Fahad A. Aldosari a manifesté son engagement envers le Burkina Faso en déclarant : « j’ai le sentiment d’être à la fois Burkinabè et Saoudien, car c’est mon deuxième mandat au Burkina Faso. J’espère que nous renforcerons cette relation. Le Burkina Faso est le seul pays à avoir le titre de pays frère, selon la classification de notre pays. Le roi Salman a décidé que le Burkina Faso était un pays frère, et officiellement, le Burkina est enregistré en tant que tel ».

Il a également soutenu que l’Arabie saoudite avait déjà lancé un programme en faveur des personnes déplacées interne (PDI) et qu’il avait l’intention de renforcer ce programme.

L’ambassadeur saoudien a saisi l’opportunité de cette rencontre pour inviter le Premier ministre à la Fête nationale de l’Arabie Saoudite, qui se tiendra le 22 septembre 2023 à Ouagadougou, et l’a aussi informé des Sommets afro-saoudien et arabo-africain qui auront lieu les 10 et 11 novembre prochains.

Des difficultés relatives à la délivrance des visas pour les pèlerins burkinabè ont été, par ailleurs, soulevées par le Premier ministre.

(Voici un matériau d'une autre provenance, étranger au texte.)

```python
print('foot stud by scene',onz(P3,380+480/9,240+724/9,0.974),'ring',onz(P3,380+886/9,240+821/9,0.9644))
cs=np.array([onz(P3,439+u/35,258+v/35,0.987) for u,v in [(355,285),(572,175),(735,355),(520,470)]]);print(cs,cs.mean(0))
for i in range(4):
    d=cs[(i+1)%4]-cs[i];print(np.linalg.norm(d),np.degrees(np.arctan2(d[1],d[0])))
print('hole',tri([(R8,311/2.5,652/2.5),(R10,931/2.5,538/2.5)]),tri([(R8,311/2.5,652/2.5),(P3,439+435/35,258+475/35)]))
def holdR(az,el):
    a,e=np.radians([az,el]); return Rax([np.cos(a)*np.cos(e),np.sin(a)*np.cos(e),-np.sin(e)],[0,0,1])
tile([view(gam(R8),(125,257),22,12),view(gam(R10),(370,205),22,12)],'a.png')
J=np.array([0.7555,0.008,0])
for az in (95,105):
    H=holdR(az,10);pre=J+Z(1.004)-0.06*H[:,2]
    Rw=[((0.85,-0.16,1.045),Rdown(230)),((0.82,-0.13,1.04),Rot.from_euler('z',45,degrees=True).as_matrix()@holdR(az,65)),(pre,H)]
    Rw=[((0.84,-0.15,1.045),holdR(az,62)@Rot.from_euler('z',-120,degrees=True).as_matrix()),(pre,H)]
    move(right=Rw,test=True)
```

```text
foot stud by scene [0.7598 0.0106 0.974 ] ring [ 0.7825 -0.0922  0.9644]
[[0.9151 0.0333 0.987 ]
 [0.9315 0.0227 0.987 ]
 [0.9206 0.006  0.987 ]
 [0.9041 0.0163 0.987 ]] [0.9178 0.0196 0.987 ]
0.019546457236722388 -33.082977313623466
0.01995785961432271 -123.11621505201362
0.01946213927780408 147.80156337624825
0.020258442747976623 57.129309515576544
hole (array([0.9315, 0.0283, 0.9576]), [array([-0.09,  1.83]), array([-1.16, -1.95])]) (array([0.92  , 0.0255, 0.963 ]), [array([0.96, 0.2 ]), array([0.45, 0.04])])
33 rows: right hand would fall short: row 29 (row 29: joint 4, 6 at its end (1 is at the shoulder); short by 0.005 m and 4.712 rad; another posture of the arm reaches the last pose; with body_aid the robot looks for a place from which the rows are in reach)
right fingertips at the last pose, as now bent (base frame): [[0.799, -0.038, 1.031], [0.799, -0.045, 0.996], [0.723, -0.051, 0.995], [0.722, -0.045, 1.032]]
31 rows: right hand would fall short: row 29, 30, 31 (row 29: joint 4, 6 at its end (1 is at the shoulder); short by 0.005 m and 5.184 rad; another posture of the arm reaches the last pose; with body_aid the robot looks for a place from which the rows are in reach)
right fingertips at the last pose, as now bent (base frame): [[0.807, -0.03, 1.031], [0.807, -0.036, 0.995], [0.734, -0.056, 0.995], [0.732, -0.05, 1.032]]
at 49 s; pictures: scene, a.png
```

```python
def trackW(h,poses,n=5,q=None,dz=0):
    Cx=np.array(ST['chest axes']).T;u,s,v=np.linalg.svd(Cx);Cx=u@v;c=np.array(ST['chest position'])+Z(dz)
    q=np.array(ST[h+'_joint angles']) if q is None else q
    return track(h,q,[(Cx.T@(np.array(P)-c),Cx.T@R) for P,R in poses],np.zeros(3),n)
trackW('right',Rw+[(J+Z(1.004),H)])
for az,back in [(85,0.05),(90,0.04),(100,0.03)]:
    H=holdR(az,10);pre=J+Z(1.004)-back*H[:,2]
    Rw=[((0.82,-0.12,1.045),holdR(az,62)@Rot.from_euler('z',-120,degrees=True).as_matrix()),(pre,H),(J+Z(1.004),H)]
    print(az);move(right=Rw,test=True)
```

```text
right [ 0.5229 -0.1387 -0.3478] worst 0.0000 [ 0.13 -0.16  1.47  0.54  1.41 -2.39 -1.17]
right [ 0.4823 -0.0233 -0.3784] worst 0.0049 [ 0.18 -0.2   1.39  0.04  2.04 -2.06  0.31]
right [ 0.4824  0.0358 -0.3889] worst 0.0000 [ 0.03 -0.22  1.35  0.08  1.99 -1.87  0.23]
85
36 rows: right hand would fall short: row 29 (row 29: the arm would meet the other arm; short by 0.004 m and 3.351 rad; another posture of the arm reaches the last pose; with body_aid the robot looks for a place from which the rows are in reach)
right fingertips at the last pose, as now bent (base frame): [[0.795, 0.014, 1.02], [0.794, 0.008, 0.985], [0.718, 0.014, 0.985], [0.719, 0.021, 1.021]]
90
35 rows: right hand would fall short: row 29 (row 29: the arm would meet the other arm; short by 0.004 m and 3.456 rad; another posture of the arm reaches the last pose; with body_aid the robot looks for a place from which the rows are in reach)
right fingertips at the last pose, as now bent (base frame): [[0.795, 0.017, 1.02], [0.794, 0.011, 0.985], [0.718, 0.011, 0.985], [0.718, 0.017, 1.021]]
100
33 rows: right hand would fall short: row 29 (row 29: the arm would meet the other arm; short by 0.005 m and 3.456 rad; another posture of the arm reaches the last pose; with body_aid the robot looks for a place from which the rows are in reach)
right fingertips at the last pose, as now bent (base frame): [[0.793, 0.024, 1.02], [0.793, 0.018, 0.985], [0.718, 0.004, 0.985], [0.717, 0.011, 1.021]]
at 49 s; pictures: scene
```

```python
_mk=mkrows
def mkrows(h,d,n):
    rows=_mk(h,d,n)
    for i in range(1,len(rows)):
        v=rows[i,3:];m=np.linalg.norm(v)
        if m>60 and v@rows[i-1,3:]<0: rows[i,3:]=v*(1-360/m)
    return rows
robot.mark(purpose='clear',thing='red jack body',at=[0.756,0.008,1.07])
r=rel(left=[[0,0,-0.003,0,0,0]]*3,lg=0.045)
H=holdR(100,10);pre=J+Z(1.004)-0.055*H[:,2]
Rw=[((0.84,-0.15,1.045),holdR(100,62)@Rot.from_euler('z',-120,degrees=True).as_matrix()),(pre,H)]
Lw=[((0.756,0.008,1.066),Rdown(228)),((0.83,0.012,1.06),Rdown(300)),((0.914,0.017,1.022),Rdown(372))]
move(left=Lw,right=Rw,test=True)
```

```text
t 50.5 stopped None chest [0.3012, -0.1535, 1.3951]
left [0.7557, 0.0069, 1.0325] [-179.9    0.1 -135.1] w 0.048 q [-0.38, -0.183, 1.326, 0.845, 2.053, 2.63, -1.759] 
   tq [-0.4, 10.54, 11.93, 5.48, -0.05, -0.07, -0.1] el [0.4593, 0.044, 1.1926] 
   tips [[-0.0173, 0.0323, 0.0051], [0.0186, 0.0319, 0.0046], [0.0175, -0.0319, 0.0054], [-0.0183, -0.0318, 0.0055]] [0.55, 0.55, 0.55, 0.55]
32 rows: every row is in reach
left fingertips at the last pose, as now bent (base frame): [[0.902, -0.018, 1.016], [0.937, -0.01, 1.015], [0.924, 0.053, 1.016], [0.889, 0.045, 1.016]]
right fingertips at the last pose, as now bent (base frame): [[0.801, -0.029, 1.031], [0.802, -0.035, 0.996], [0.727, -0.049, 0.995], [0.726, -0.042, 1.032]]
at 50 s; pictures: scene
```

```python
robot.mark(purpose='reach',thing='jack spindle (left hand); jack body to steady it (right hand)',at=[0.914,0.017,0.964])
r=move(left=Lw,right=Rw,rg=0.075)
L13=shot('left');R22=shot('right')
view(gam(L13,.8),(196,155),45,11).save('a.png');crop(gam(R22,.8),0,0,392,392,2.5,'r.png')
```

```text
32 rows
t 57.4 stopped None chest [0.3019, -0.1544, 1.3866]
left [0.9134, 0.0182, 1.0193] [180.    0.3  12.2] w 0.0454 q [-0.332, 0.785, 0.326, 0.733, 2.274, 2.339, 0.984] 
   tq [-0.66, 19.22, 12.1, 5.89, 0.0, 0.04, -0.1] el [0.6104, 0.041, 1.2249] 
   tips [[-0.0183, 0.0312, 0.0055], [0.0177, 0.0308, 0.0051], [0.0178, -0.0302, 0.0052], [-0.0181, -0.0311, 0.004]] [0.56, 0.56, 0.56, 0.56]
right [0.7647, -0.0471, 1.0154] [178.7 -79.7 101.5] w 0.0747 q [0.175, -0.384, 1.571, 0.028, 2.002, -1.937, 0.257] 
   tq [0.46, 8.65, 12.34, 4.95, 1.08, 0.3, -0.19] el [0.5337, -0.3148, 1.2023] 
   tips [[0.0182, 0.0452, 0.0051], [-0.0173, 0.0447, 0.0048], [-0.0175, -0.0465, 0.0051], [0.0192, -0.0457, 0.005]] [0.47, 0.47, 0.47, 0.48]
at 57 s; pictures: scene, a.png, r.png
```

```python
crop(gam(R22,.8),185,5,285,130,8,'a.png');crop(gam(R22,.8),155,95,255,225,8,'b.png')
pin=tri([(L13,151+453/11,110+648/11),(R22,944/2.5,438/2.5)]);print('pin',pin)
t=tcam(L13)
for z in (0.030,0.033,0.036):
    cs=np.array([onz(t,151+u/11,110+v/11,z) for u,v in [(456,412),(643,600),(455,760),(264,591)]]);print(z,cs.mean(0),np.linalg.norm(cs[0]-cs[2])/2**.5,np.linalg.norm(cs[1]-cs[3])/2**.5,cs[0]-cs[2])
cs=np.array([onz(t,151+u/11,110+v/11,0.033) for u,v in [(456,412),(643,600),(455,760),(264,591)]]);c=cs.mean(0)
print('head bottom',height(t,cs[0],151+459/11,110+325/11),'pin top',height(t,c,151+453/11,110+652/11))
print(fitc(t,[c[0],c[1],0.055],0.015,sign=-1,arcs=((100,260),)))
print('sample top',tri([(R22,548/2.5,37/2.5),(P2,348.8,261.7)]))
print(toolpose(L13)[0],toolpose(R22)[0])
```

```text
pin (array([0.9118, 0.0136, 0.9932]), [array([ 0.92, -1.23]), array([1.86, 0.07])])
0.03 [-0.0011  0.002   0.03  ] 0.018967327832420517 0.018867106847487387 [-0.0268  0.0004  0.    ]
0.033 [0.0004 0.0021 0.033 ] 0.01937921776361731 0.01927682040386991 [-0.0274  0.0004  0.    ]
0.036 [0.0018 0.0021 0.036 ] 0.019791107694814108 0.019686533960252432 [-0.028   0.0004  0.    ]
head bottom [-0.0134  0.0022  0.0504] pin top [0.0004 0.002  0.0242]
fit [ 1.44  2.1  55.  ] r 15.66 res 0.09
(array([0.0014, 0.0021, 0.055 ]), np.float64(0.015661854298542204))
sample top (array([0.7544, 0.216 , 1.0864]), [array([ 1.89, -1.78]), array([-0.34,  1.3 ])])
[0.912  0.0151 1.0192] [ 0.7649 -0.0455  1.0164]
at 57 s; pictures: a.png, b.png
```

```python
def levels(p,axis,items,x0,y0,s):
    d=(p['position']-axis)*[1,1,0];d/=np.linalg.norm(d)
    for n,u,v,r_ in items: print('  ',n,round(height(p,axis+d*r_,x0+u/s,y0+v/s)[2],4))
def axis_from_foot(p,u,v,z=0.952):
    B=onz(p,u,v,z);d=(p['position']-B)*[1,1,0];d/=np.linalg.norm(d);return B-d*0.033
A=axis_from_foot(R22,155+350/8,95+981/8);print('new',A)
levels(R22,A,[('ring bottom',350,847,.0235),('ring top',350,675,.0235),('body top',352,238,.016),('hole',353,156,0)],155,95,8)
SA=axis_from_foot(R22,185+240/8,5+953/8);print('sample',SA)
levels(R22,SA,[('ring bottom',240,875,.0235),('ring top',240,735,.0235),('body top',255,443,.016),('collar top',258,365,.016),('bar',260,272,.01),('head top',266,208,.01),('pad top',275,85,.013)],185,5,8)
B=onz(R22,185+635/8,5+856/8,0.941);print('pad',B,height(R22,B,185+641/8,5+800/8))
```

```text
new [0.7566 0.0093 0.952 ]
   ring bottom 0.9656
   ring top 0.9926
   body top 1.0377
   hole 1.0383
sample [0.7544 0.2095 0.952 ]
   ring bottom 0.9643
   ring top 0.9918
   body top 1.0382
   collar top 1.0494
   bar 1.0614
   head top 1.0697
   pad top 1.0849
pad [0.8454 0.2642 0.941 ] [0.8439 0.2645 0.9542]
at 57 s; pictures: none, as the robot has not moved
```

« On a souvent des problèmes pour avoir des visas pour nos pèlerins », a- t -il expliqué.

L’ambassadeur saoudien a exprimé sa surprise face à cette situation et s’est engagé à situer les responsabilités.

« Quand je suis arrivé, le nombre de visa était à 3 000 et j’ai demandé de revoir cela à la hausse.
De nos jours, nous sommes à 8 000 visas. J’ai demandé cette année d’augmenter encore le quota des pèlerins burkinabè au regard du pourcentage de musulman dans le pays. Normalement, le nombre de pèlerins du Burkina Faso, devrait être autour de 15000 », a fait savoir le diplomate.

En ce qui concerne le partenariat entre les deux pays, l’ambassadeur est allé dans le même sens que le Premier ministre.

« Nous travaillons avec tous les pays. Nous ne nous immisçons pas dans les affaires intérieures des Etats. Le Burkina souhaite diversifier ses partenariats et nous pensons que c’est son droit et nous le soutenons pleinement car chez nous, en Arabie saoudite, nous faisons pareil », a – t -il indiqué.

L’ambassadeur saoudien a, par ailleurs, signifié que le Burkina Faso et l’Arabie saoudite partagent des similitudes en termes de structures sociétales, ce qui constitue un avantage pour leurs relations.

Il a aussi noté que l’Arabie saoudite est le deuxième pays au monde dans le digital gouvernemental et que le Burkina Faso pourrait profiter de cette expérience.

Pour finir, le diplomate saoudien a réaffirmé la disponibilité de son pays à rester aux côtés du peuple burkinabè et à le soutenir dans sa lutte contre le terrorisme.